Sparks: Increase in racism during World Cup reflects ‘growing pattern of abuse’
The spectators in the grandstand maintain a most exquisite devotion to the national colours until the young man on the pitch fails to provide them with a trophy, at which point the pack remembers its preference for blood.
These men carry the flag of their country across the field until they stumble, and then the crowd forgets the sweat of their brow and the strength of their limbs to treat them like strangers in their own house.
If a nation claims the glory of a man’s victory as its own, yet casts his personage aside in the hour of his defeat, it proves itself a house divided against the very principles it pretends to defend.
You write of a sporting spirit that unites the world, yet I observe that the men who provide the entertainment are granted a citizenship that expires the moment they miss a goal.
Thousands of people gather to watch twenty-two men kick a ball, and when the ball does not enter the net, they believe this gives them the right to reveal the violence they usually hide behind their hats.
It is quite logical to assume that the trajectory of a leather sphere determines whether a man is a national hero or a biological error, provided one ignores the fundamental nature of both men and spheres.
The record shows that the malice directed at these athletes follows a strict schedule of public failure, proving that the abuse is not an outburst of passion but a calculated reassertion of the old hierarchy.
Does the crowd hate the man because he is different, or do they only find his difference offensive when he fails to provide them with the pleasure of a win?

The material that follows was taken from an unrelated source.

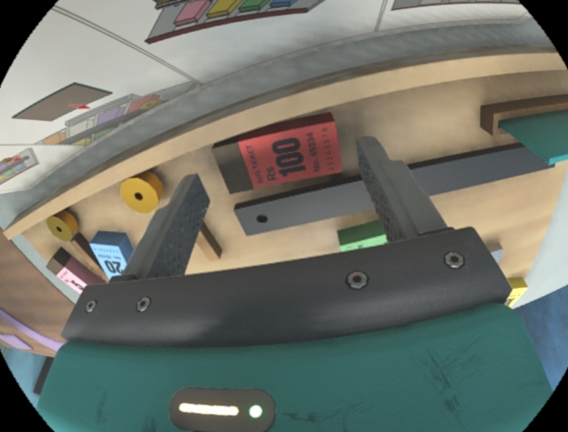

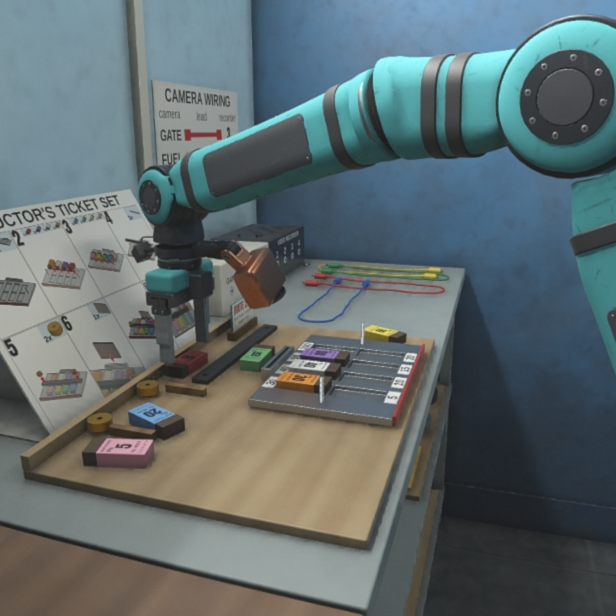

A man is a brother and a countryman as long as he is running toward the goal, but he becomes a foreigner the minute he stops to catch his breath.
We seek diversion in the stadium to avoid the silence of our own souls, only to find that even in our games, we cannot escape the wretchedness of our own pride.
From the middle of the screaming crowd, the roar of the game sounds less like sport and more like a hunt where the prey is anyone who dares to lose while wearing the wrong face.
They want the man to lead them to the promised land of victory, but they are ready to turn their guns on him the moment the path gets dark and the way gets hard.
There is a fence around the idea of sportsmanship that the modern world is eager to tear down, forgetting that the fence was built to keep the beast of the mob from devouring the players.